Joie et souffrance, patience et déception, interrogations pour l’avenir et joie du moment présent se mêlent et s’entremêlent au CAMSP. C’est un lieu où je suis plongée au cœur de la fragilité de l’humanité : le différent. Le différent au-delà de l’origine, de la langue, de l’histoire ou des capacités. Ce différent lié au handicap ou aux séquelles de la très grande prématurité bouscule les désirs d’efficacité, de beauté, de performance, de ‘normalité’. Il dévoile l’essentiel de la dignité de la vie humaine : aimer et être aimé au cœur de nos fragilités et de nos potentialités si petites soient-elles aux yeux de l’homme. Quel beau lieu où la vie se dit, où la vie se lit, où la vie se vit!

 

 

 

Nouveau lieu de mission … et nouveau lieu d’habitation.
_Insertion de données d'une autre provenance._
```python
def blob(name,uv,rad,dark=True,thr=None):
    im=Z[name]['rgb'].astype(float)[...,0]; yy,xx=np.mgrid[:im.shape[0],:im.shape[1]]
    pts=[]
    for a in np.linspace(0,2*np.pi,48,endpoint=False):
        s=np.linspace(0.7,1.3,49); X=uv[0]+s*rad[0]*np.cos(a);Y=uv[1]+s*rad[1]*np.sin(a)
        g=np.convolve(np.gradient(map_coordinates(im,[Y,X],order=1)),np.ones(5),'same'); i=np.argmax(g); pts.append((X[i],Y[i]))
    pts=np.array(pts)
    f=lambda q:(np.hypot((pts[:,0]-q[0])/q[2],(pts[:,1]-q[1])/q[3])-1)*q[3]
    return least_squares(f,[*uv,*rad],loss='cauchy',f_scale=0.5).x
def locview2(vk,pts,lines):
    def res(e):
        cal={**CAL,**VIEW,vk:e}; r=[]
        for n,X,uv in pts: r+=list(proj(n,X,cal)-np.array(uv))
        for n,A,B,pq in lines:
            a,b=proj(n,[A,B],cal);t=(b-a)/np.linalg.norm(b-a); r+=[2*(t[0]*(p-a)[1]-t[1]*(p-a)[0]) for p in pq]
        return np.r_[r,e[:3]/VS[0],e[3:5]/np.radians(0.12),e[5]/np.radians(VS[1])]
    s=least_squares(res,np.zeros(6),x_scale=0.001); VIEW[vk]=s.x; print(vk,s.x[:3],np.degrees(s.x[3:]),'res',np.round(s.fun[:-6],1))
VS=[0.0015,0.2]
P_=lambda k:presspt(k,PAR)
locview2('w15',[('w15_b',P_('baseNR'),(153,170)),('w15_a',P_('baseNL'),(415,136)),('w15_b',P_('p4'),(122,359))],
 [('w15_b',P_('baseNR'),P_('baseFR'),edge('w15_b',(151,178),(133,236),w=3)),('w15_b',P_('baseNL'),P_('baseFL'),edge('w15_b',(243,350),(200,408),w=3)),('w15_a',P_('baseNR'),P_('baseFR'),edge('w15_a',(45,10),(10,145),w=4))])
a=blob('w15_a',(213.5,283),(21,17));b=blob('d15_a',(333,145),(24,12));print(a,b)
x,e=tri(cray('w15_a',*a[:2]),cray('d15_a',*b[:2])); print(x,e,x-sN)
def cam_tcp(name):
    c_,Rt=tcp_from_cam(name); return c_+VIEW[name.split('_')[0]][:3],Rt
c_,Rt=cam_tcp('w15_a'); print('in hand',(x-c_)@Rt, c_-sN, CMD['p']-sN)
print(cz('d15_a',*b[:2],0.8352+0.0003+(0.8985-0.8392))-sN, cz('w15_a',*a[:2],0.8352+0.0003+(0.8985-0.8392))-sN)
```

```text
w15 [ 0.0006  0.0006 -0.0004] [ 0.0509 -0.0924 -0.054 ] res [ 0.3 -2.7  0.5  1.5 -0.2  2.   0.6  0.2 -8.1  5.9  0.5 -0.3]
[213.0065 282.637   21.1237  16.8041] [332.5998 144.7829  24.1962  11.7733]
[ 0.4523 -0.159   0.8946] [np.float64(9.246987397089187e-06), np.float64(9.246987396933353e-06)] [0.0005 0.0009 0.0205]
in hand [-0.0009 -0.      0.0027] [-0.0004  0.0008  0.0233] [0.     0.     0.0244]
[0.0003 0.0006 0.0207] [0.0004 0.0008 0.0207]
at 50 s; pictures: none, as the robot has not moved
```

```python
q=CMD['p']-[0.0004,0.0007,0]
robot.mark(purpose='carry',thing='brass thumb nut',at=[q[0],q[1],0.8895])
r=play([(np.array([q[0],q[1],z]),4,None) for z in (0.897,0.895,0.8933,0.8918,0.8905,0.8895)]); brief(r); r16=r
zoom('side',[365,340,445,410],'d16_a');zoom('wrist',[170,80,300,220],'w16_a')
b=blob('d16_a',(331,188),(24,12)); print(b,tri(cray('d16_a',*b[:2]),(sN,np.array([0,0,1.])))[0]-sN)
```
Depuis le mois de septembre, Je suis revenue  à Pantin. Les déménagements maintiennent la capacité de se détacher et de s’ouvrir au re-nouveau ! Voici ma ‘nouvelle’ adresse ou plutôt mon ‘adresse actuelle’ : 5 cité des Foyers 93500 Pantin. La maison est ouverte !!!

 

 

 

Avec ces quelques lignes, je vous souhaite une belle année 2017 remplie de petits cadeaux précieux qui se découvriront jour après jour !!